I feel like a different person returning from my sabbatical (religious-speak for extended vacation away from work). I'm more chill, less worried about the little things, and best part...FULLY RESTED. Those two words are ones I haven't seen in a long time. 

My face holds less tension, my shoulders hold less stress and my doctor shows that my blood pressure has dropped. Those are definitely some practical, visible, tangible results of STRESS LOSS! 

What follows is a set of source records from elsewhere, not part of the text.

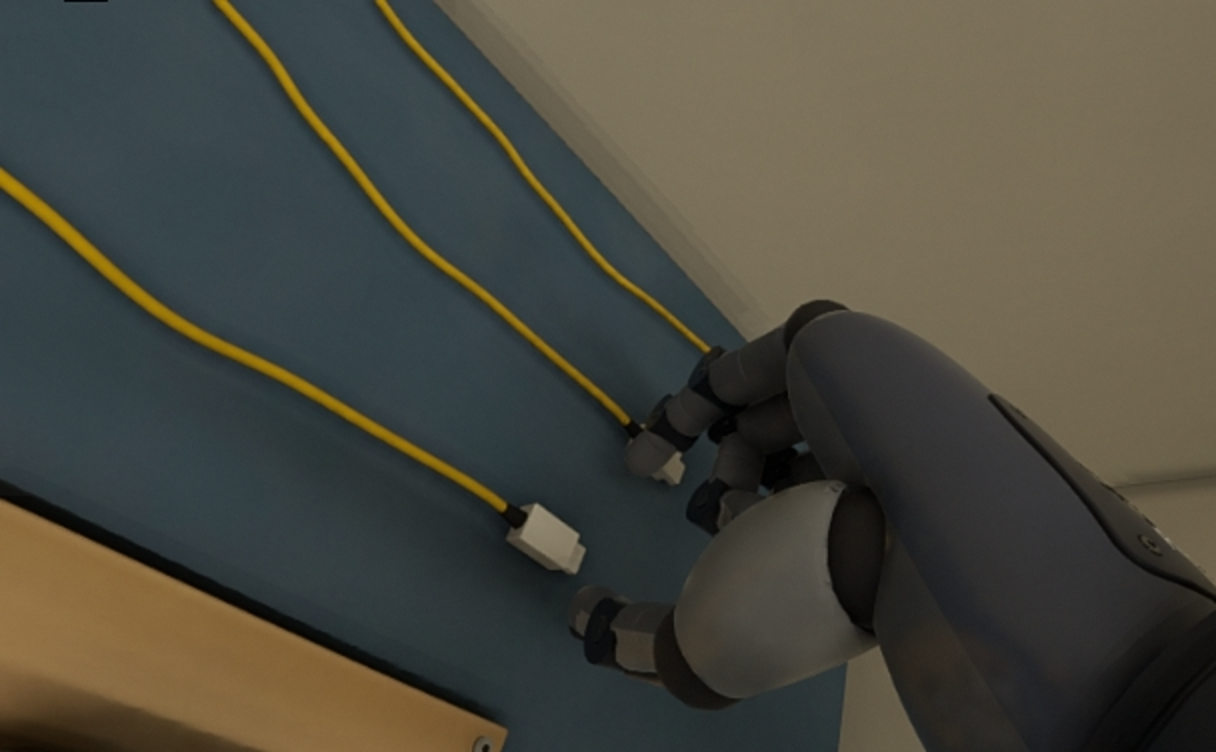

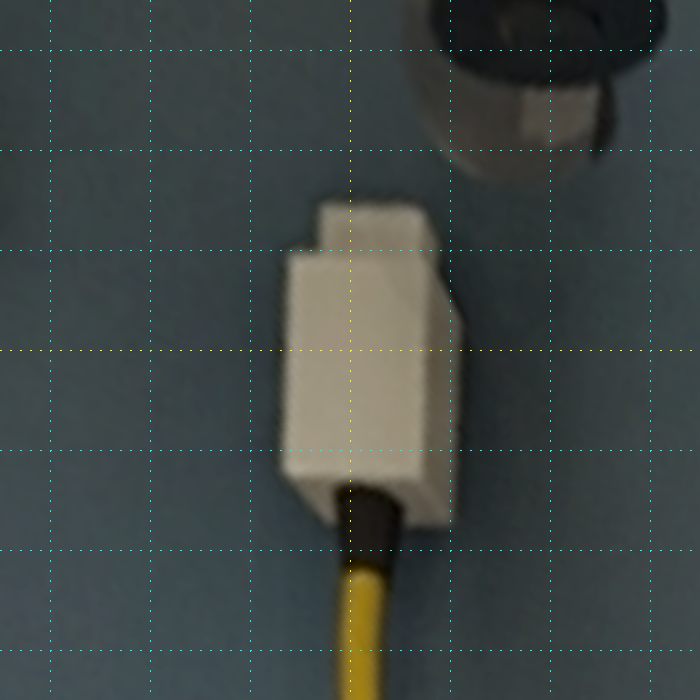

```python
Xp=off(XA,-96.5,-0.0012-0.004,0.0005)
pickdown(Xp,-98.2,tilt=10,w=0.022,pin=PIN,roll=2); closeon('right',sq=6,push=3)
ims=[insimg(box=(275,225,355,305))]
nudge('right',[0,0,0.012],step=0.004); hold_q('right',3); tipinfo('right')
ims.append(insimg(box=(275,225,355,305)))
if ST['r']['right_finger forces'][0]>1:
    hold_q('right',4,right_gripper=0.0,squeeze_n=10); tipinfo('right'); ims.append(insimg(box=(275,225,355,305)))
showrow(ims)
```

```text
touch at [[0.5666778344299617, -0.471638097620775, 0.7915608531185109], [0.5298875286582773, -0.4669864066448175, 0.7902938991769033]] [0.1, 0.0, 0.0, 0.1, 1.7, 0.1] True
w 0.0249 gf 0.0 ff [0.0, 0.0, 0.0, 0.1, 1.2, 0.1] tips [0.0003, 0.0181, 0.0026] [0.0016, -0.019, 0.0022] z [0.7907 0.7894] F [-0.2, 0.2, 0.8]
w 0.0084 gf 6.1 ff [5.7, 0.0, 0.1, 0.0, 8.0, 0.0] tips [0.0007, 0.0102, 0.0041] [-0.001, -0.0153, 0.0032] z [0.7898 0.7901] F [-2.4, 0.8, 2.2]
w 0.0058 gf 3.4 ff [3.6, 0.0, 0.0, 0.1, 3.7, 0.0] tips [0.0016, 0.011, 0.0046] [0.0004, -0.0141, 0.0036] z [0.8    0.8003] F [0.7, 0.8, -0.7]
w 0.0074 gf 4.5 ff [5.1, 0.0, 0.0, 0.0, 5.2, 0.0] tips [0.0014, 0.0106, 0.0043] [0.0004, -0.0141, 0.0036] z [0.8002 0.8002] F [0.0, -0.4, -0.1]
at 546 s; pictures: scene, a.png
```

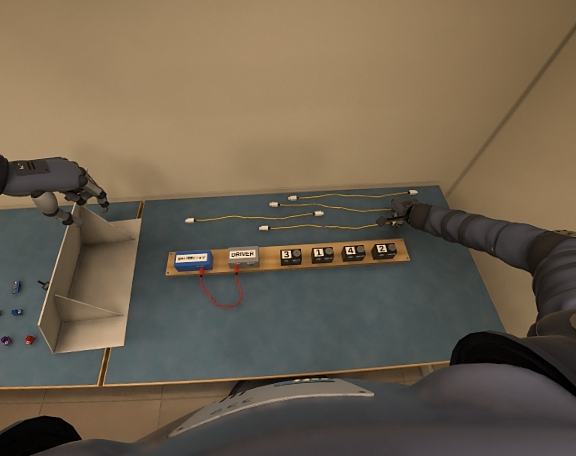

This last month of August Tim and I both took off from work, boarded a plane and headed far west to New Zealand and Australia. We had plans for generally where we would be in those countries each day and which Air Bnb/hotel we were to stay for the night, but other than that our trip was left up for daily adventure. We went to museums, hiked national parks, saw incredible sounds of water with rainbows and wildlife, kayaked, snorkeled, swam, ran, and lounged. We took a long road trip around the southern island of New Zealand and felt like we were gawking at  National Park beauty of snow capped mountains and water everywhere we went. I got to cuddle a koala and feed kangaroos out of my hand in Australia. I took time to look around me. Look up. Look down. Look within and remind myself that even in the midst of a profession that is about caring for others, I can and will care for my needs, too. 

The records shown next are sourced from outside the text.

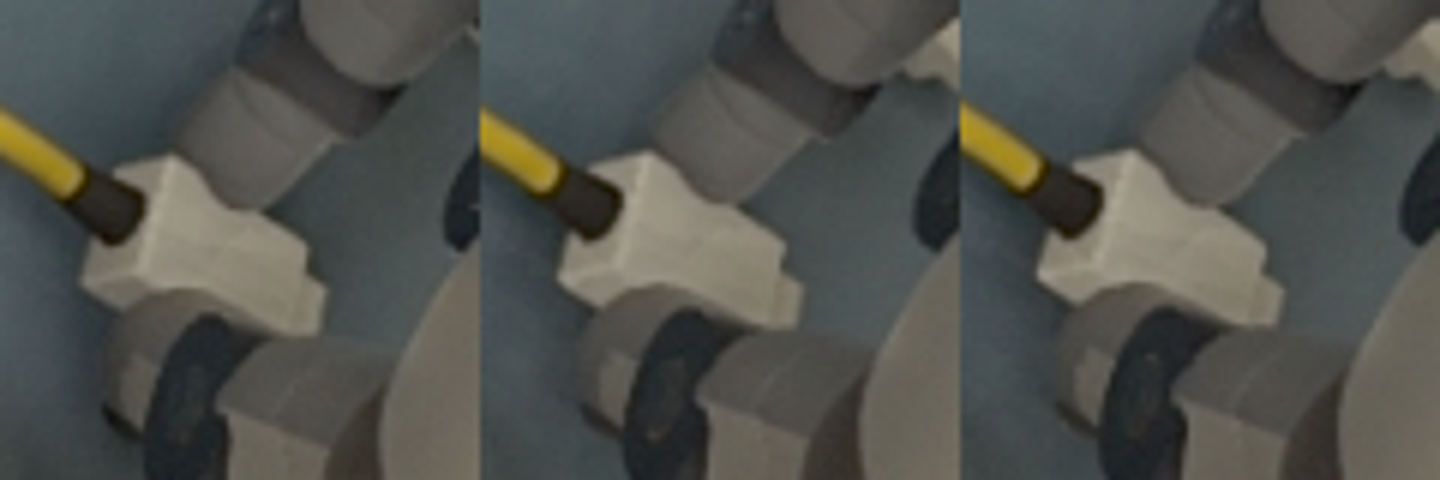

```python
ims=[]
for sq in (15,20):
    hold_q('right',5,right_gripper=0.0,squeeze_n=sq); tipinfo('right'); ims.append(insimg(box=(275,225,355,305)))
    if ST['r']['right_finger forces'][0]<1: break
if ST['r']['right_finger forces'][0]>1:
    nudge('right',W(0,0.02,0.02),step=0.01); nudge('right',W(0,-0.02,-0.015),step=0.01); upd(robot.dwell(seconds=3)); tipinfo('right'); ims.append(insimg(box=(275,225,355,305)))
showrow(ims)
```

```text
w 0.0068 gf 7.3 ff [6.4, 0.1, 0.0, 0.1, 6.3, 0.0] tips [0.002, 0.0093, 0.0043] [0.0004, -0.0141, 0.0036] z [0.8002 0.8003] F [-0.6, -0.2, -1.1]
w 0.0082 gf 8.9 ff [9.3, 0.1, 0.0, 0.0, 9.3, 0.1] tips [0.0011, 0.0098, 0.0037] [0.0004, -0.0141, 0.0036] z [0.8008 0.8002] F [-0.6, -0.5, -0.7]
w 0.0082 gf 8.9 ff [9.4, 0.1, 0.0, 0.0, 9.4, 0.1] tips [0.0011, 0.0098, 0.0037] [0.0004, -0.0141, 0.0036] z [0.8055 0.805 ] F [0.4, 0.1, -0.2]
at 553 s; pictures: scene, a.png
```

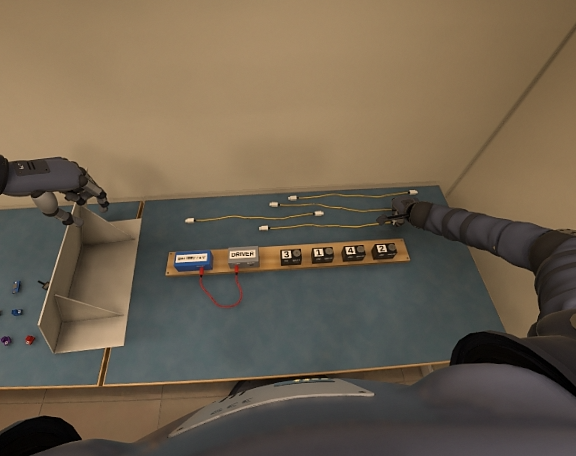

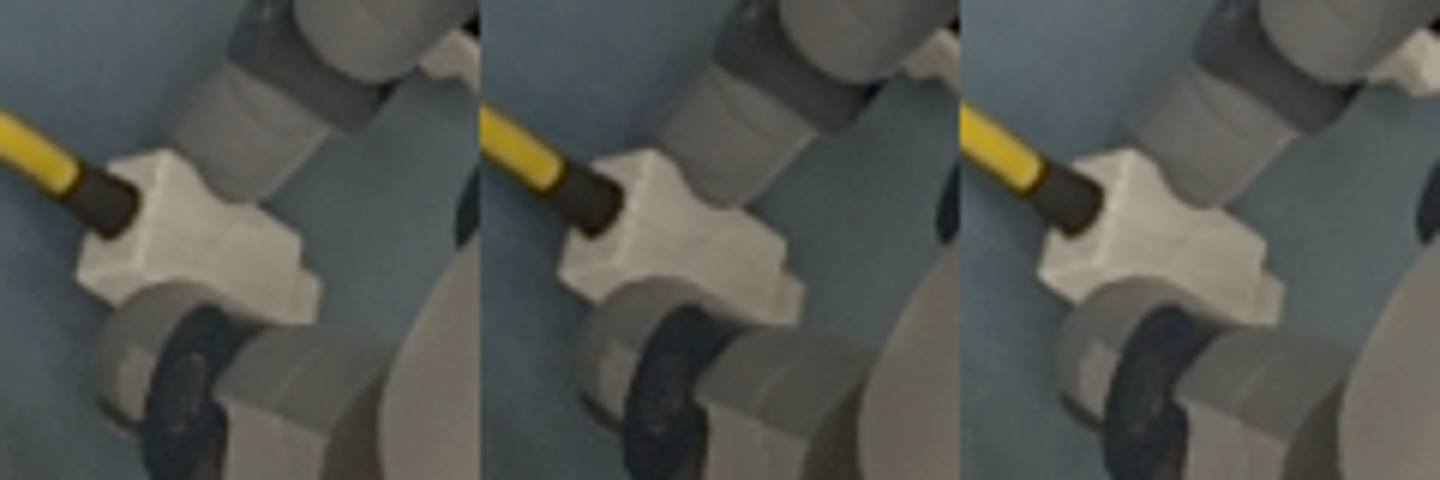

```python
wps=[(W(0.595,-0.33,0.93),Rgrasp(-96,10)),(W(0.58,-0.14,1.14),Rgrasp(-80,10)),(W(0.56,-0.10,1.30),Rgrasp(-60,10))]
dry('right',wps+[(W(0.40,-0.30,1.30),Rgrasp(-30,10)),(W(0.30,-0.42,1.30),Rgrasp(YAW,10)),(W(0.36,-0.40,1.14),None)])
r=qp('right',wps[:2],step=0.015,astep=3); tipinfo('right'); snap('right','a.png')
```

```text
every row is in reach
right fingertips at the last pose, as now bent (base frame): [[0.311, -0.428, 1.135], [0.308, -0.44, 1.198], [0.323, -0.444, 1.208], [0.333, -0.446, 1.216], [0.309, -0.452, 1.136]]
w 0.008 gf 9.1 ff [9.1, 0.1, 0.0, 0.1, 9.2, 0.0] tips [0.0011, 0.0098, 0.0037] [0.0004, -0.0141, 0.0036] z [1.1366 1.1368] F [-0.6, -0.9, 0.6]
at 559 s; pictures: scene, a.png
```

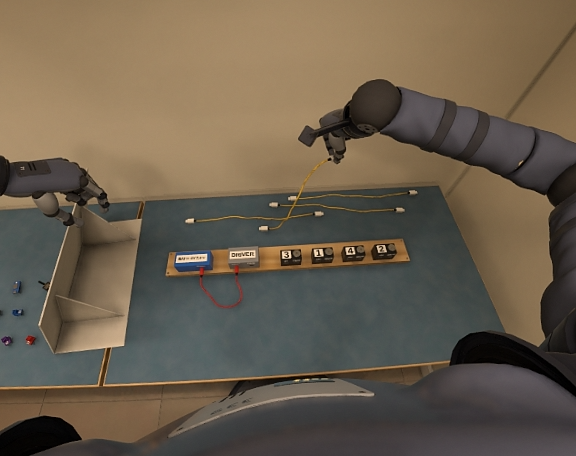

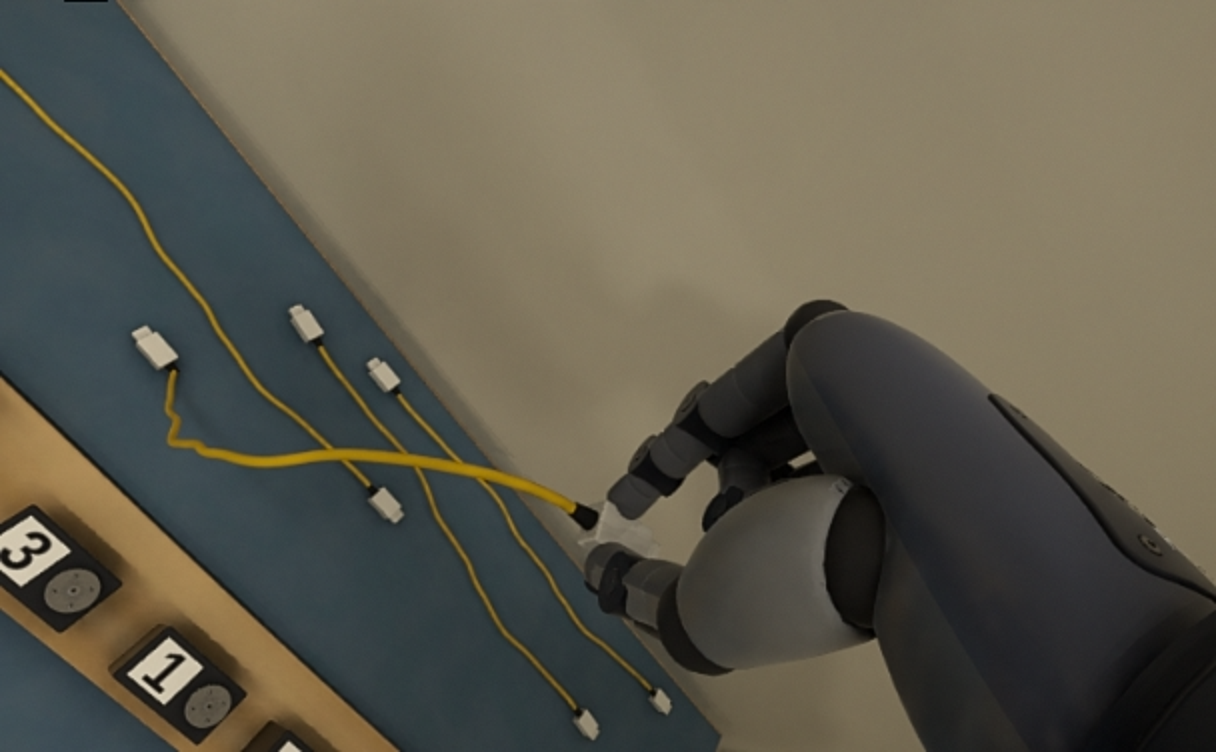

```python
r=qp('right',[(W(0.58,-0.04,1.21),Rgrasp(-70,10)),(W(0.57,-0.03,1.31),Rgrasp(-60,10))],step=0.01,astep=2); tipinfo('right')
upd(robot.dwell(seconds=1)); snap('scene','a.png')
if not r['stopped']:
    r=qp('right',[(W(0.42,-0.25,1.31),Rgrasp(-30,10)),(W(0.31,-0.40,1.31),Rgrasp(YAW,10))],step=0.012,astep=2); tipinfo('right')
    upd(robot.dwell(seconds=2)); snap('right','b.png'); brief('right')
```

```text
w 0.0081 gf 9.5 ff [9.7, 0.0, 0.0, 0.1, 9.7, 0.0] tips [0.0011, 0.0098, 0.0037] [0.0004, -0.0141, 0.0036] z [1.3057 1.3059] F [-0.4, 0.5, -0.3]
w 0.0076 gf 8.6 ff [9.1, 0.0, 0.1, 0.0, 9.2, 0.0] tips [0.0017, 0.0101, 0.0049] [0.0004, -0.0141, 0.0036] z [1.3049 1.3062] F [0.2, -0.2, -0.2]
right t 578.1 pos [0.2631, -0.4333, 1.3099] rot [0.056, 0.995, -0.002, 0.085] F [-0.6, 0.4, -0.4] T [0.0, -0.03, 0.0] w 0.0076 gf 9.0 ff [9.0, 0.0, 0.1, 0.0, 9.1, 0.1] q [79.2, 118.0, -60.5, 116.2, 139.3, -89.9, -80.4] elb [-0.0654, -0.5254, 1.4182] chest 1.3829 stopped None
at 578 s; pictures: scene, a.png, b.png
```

I couldn't have picked a better travel partner than Tim. Even after a full month of travel with just him (this is a feat for an extravert), I didn't want it to end. I'm grateful for the time we got to spend just with each other. Present with each other. Present - without stress or worry or agenda - with each other. It was and is such a gift to our marriage. 

How long does it take to lose stress, you ask? Honestly, I'm not sure. I think somewhere between 2-3 weeks my body went into a deeper level of relaxation. I spent most of the first week sleeping through things, including an intense rugby match. My body was no doubt fighting jet lag, but also just trying to catch up - To get the most of this deep rest before time is cut short. 

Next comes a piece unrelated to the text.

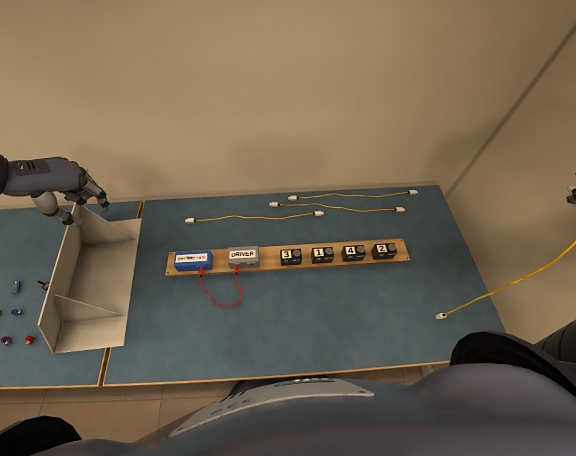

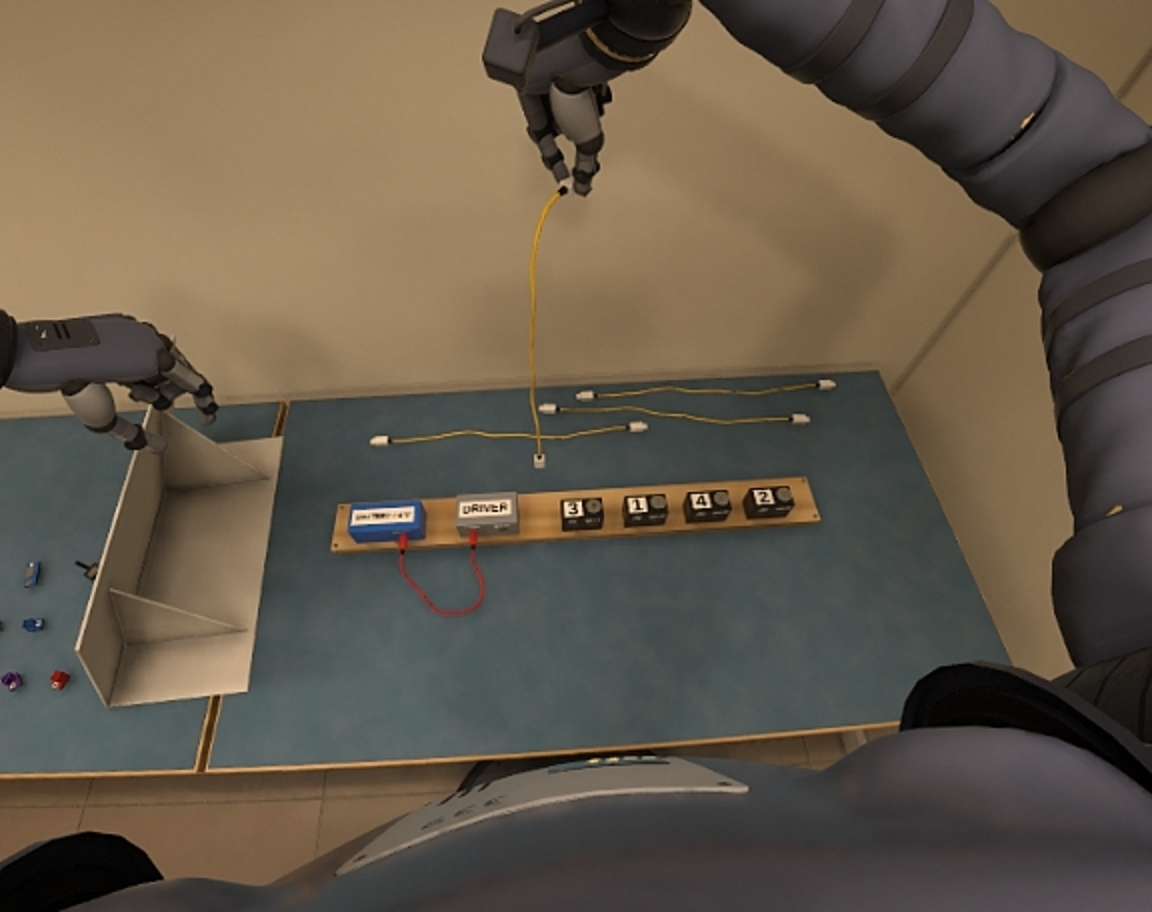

Tim and I are very fortunate to have taken this time. It was a gift of my church and a wise and generous move of Tim's company's partners to let us get a way for a bit. And we are forever thankful to those communities. This time away feels like a game changer. A reset button. A fresh new start with some more energy and more balanced perspective. 

So, I encourage you to try it for yourself! Pastor-types, negotiate sabbaticals. I chose one month every three years instead of three months every seven. Church-types, encourage your pastor to take extended breaks. Other worker-bees like Tim, I know your professions aren't likely to take the biblical support for sabbaticals, but find the vacation time, ask for time off, it's amazing and well worth the extra effort.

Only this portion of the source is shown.